Caro direttore, con grande rammarico leggo che perfino uno scrittore di talento come Stefano Benni cade nella tentazione di lanciare strali senza documentarsi.
Da lui mi sarei aspettato che prima di evocare tagli alla cultura inesistenti, addirittura citando settori specifici (alla musica, al teatro, ai musei, alle biblioteche) si fosse informato.
La drammatica erosione di risorse statali alla cultura che per troppo tempo ha contraddistinto il nostro Paese si è arrestata con il governo Letta e ha segnato una inversione di tendenza con il governo Renzi. Pur in una difficile stagione di risanamento e razionalizzazione della spesa pubblica, il governo ha dimostrato di voler voltare pagina. I fatti e i numeri sono testardi: il Fus, fondo unico per lo spettacolo (teatro, musica, danza, cinema etc) è aumentato rispetto al 2014 di quasi tredici milioni di euro. Per il settore cinematografico c’è stato un incremento del 18% dei fondi, l’estensione del tax credit, che ha riportato le grandi major internazionali a girare nel nostro paese.
Grande attenzione è stata rivolta al settore bibliotecario e ai principali istituti del ministero, cito solo alcuni esempi: le due biblioteche nazionali, Firenze e Roma, il cui stanziamento complessivo, destinato alle spese di funzionamento, è passato dal 2013 al 2015, da 1.371.686,00 a 2.599.153,00 euro.
E quello dell’Opificio delle pietre dure e dell’Istituto superiore per la conservazione ed il restauro, che hanno avuto incrementati i fondi di funzionamento passando da 831.090 del 2013 a 1.780.653 euro del 2015. La tutela del patrimonio culturale ha visto il ritorno di importanti risorse pubbliche con lo stanziamento di un fondo annuale di 100 milioni di euro dal 2016 al 2020, oltre alla introduzione di un provvedimento rivoluzionario come l’Art Bonus che prevede agevolazioni fiscali tra le maggiori in Europa per il sostegno privato alla cultura.
I musei statali poi sono il cuore di una grande scommessa: l’autonomia gestionale e l’impegno dei nuovi direttori di venti di essi, per portare nuova linfa nel sistema museale italiano.

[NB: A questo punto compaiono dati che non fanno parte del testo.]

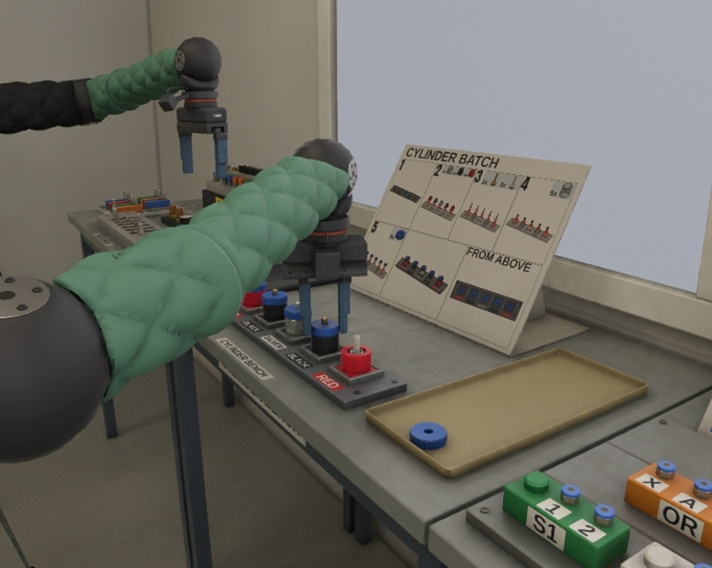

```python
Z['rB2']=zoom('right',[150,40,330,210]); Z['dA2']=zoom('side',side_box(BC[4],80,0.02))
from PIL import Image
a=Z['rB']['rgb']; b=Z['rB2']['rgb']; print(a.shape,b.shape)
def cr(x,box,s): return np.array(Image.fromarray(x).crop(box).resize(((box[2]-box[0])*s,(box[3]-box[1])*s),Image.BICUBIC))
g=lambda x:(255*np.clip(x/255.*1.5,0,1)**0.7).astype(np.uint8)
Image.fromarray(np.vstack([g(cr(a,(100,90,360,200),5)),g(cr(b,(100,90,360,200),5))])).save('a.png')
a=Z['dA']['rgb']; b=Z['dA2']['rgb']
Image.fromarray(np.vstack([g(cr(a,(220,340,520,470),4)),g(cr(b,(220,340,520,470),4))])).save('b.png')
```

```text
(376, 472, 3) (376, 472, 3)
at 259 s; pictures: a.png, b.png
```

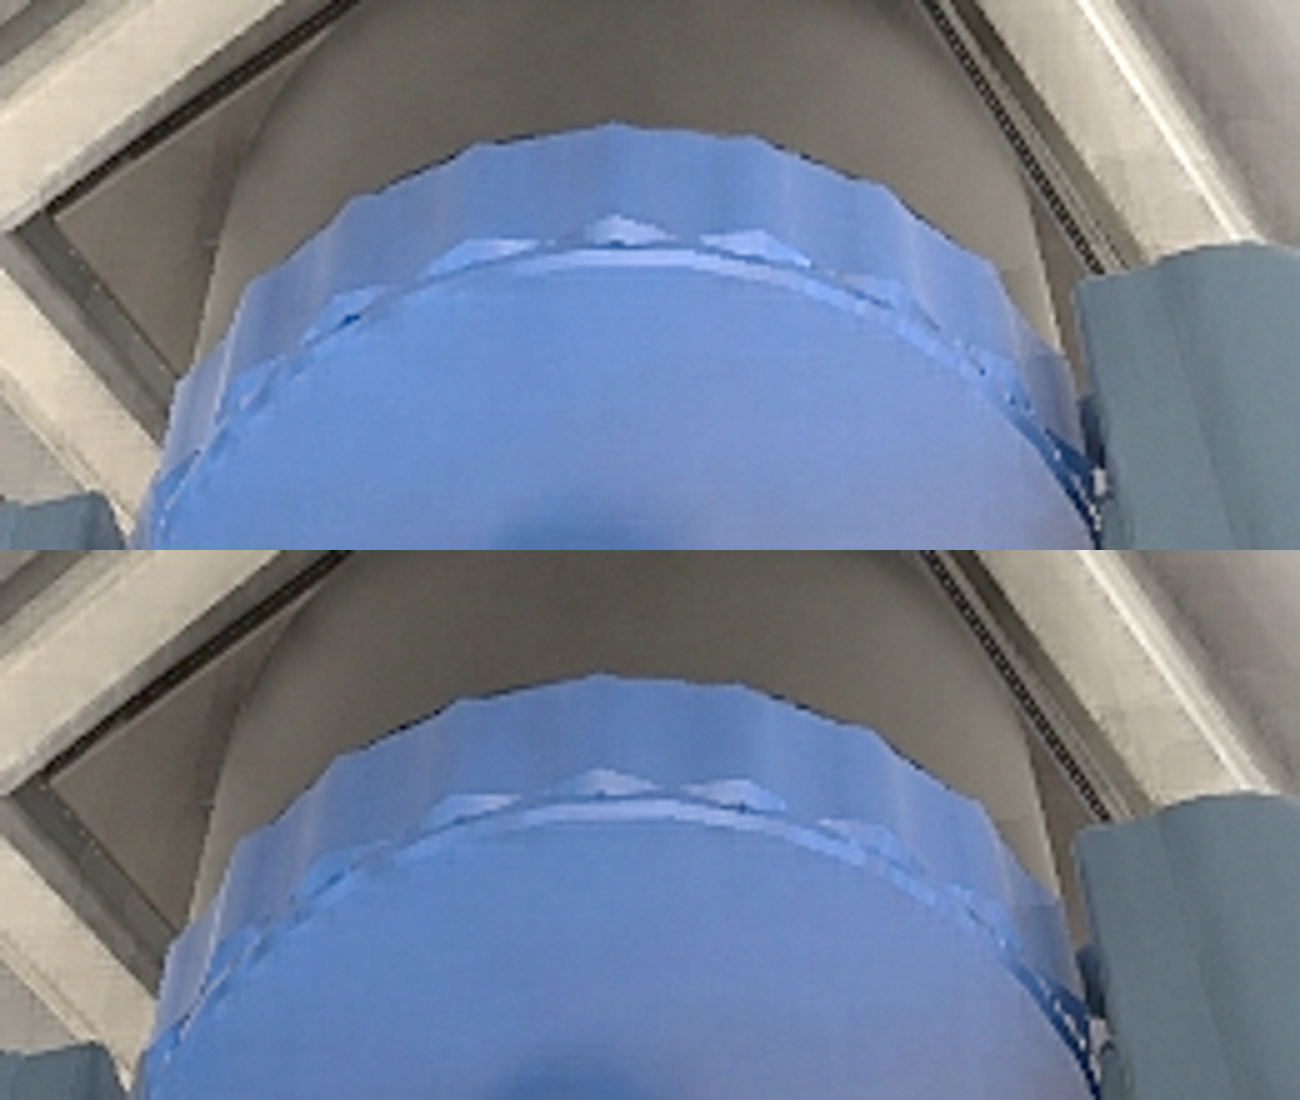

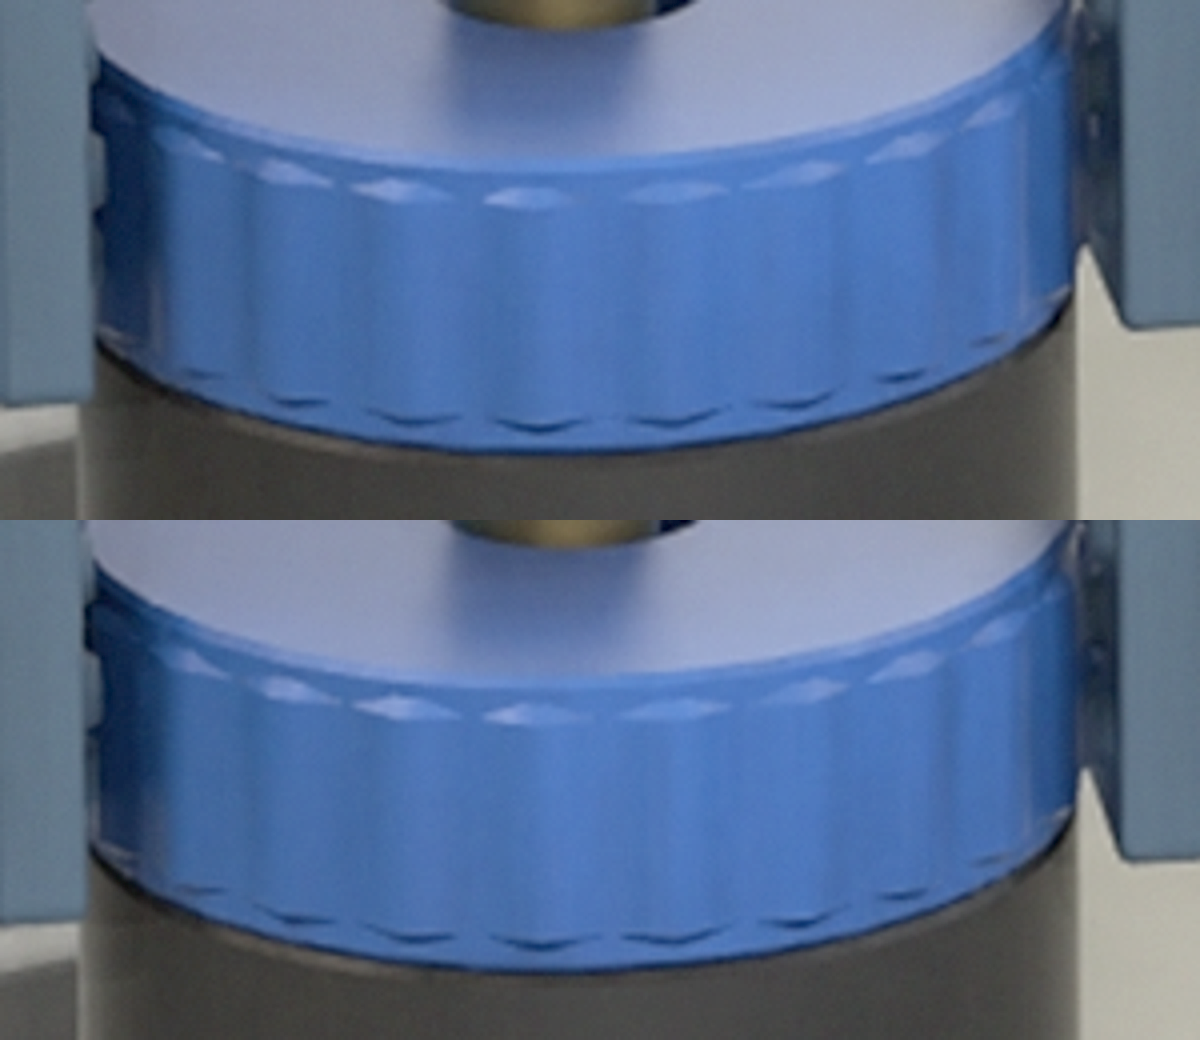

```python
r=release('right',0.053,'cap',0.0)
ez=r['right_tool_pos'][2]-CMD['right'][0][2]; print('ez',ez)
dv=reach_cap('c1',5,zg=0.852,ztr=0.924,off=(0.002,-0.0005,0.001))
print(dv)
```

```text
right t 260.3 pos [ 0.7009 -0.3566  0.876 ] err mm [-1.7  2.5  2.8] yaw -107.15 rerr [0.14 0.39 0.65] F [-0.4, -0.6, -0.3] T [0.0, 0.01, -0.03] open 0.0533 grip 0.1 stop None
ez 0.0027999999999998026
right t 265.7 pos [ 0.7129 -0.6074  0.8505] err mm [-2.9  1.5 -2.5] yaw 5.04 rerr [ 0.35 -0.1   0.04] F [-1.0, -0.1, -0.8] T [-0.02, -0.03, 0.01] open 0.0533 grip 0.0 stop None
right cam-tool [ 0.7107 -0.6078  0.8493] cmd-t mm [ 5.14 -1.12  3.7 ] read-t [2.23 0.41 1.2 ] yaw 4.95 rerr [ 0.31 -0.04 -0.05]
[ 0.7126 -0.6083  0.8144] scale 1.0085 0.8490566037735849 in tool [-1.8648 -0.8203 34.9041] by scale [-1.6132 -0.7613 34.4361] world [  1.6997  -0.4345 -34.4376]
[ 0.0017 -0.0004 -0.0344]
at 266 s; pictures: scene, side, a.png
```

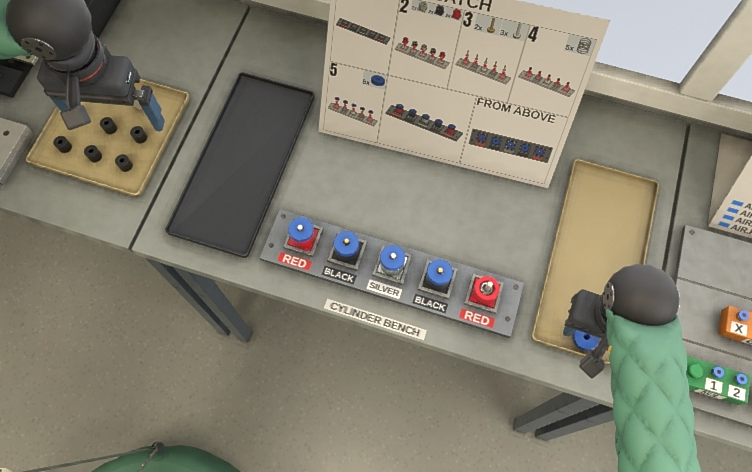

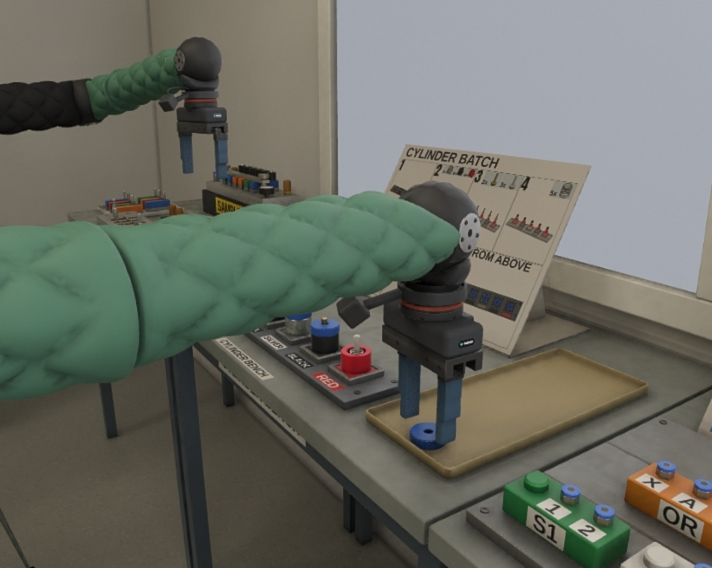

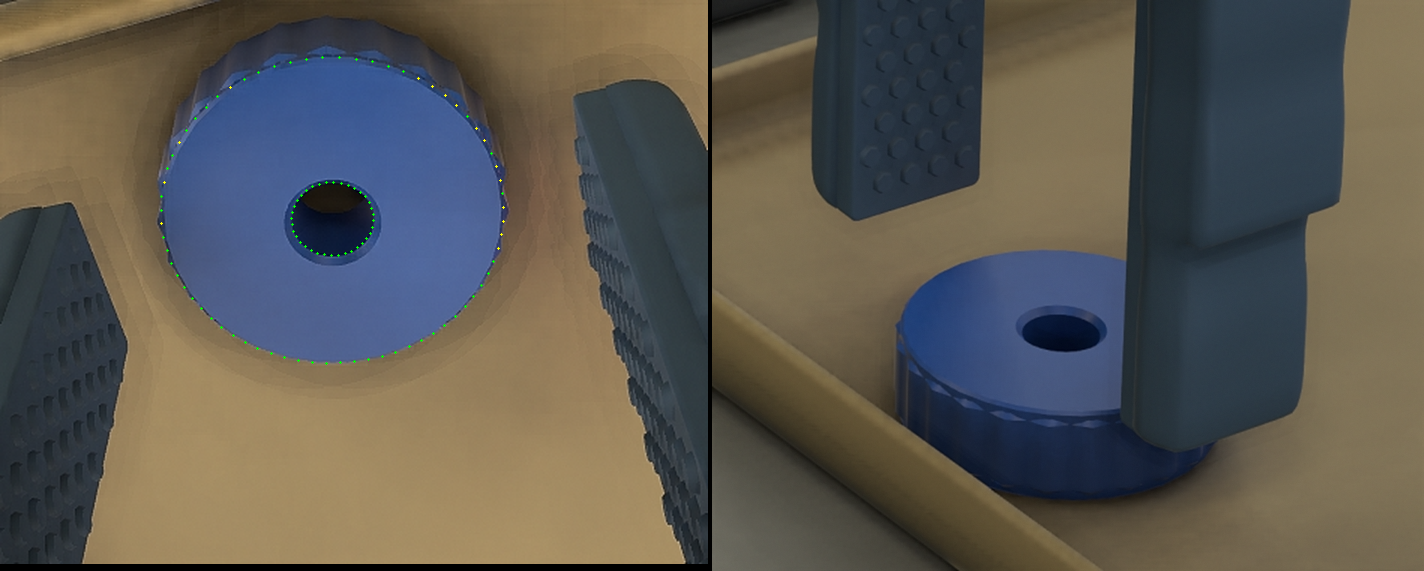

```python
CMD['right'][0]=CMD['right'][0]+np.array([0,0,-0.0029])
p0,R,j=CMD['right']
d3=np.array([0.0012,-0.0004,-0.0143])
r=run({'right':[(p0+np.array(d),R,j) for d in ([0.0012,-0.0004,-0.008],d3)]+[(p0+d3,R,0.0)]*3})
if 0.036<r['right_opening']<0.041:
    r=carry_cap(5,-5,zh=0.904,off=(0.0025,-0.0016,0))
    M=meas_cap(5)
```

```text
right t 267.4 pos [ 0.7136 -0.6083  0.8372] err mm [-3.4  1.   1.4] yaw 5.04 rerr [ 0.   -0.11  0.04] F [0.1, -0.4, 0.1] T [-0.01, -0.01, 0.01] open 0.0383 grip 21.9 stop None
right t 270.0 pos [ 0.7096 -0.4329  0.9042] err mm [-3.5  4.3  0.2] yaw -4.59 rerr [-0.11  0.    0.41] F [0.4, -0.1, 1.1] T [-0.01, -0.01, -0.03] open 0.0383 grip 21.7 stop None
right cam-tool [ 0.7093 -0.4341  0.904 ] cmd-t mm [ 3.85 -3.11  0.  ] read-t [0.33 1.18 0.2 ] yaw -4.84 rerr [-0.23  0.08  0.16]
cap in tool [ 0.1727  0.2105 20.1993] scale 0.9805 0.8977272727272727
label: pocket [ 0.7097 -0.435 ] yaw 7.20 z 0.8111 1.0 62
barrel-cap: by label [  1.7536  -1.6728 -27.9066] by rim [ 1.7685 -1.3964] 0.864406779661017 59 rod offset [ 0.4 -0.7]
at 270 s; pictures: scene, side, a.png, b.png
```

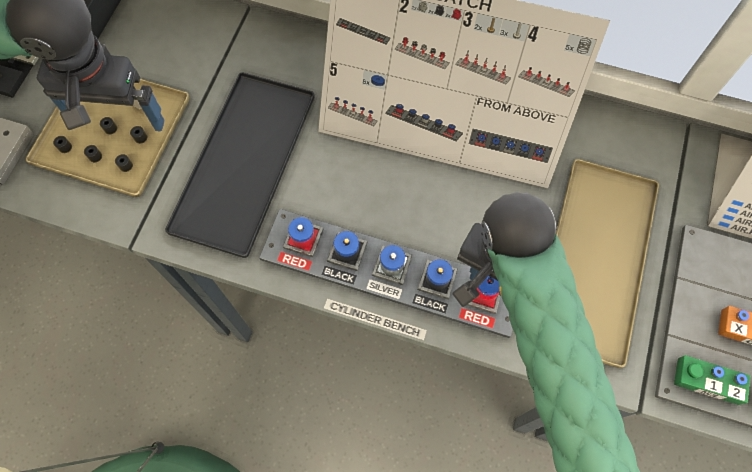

Quanto al Premio Vittorio De Sica, vorrei rassicurare Benni: non si tratta di un riconoscimento governativo ma di una lodevole iniziativa che Gian Luigi Rondi porta avanti fin dal 1975 e a alla quale, a volte, partecipa il ministro.
Poteva forse attendere fino al 26 novembre, giorno previsto per la cerimonia di consegna, prima di manifestare la sua infondata indignazione: per quella data saranno già noti i numeri della legge di stabilità. Avrebbe potuto valutare con più cognizione di causa se la prossima sarà una stagione di tagli o di risorse per la cultura.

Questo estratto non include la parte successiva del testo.